Free music streaming and recommendation service

Songza was a free music streaming and recommendation service for Internet users in the United States and Canada.

Stating that its playlists are made by music experts, the service would recommend its users on various playlists based on time of day and mood or activity. Songza offered playlists for activities such as waking up, working out, commuting, concentrating, unwinding, entertaining, and sleeping. Users would vote songs up or down, and the service will adapt to the user's personal music preferences. Users would find playlists not just based on artists, songs, or genres, but also based on themes, interests, and eras, such as "90s One-Hit Wonders", or "Music of Fashion Week".

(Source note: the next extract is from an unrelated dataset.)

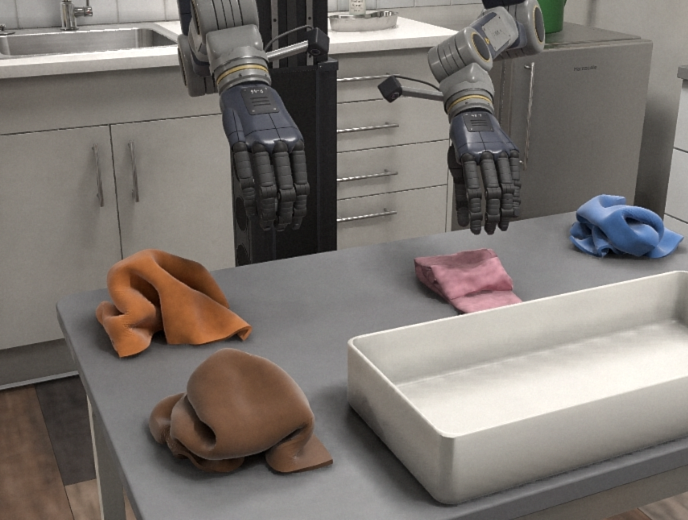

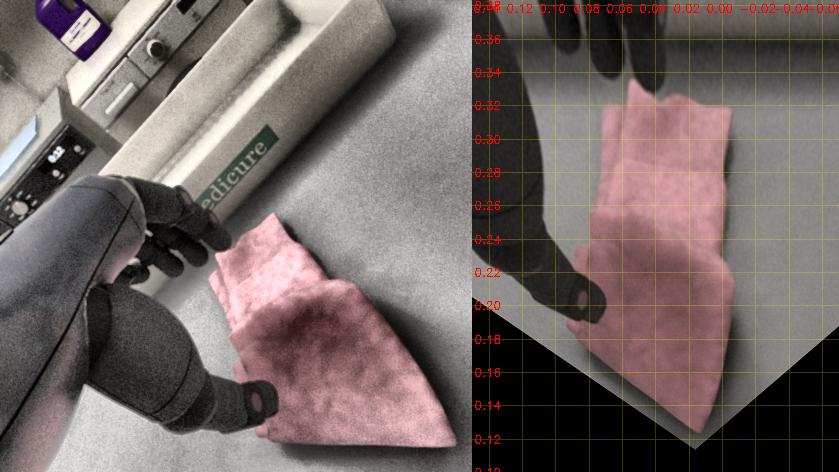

Songza was headquartered in the Long Island City neighborhood of the Queens borough of New York City, New York.

Songza was purchased by Google on July 1, 2014, and on December 2, 2015, Google announced Songza would merge into Google Play Music on January 31, 2016. As of September 24, 2021, the main site is offline, displaying a redirect to YouTube Music.

== History ==
Amie Street acquired Songza, a product created by Aza Raskin and Scott Robbin, in October 2008. In August 2010, Amie Street was sold to Amazon for an undisclosed amount. Shortly after this the co-founders – CEO Elias Roman, COO Peter Asbill, CPO Elliott Breece and CCO Eric Davich – refocused their efforts on Songza. The team discontinued the original version and relaunched a new alpha version of Songza, keeping nothing of the original product but the name.

Over the next year the founders experimented with various iterations. When the app originally launched in 2010, it was described by PandoDaily as "like a pre-Turntable.fm. A function called Social Radio allowed users to be DJs for their friends." This version of the app allowed it to be social and crowdsourced; the problem with it was that the service as it stood was not sufficiently differentiated from other services on the market and the quality of the crowd sourced playlists was low. Following a year of testing various iterations of the alpha version of the app, Songza relaunched in beta on iPhone and Android apps on September 13, 2011, armed with a team of 25 expert music curators.

In March 2012, Songza released its Music Concierge feature, on iPhone and the web. The concierge presented users with up to six situations based on time of day, with filters for whatever mood they might be in. For example, on a Wednesday morning a user may have been presented with situations for "Waking Up", "Singing in the Shower", "Working Out" and so on. This feature was rolled out to iPad on June 7, 2012; during the first ten days following the iPad app launch, Songza saw over 1.15 million downloads.

On June 12, 2012, Songza was listed as the top free app on iTunes for the iPad and the number two free app for the iPhone. Concierge was released on Android on July 10, 2012, and for Android tablets on August 14, 2012. The app expanded to Canada on August 7, 2012, and became the number-one overall free app in Canada on August 13, 2012. Within the week of Microsoft's Build developer event in June 2013, Songza snuck in its official Windows 8 app.

Songza launched in Canada on August 7, 2012, and reached the one million download mark after 70 days.

Starting October 2013, Songza began inserting pop-up audio/video ads when initiating a playlist, making it no longer "audio-ad free". Songza reported having 5.5 million regular users at the end of 2013.

Songza was acquired by Google on July 1, 2014. No terms were disclosed but speculation put the price at somewhere between $15 million and $39 million. Both companies issued statements saying they were "thrilled" to be doing the deal. In October 2014, following the acquisition, the Google Play Music All Access service was updated to include functionality adapted from Songza's Concierge system.

Songza was merged into Google Play Music on January 31, 2016, which itself was shut down on December 1, 2020. As of September 24, 2021, the Songza website is offline, and its former URL displays a redirect to YouTube Music, Google's (likewise defunct) music streaming service.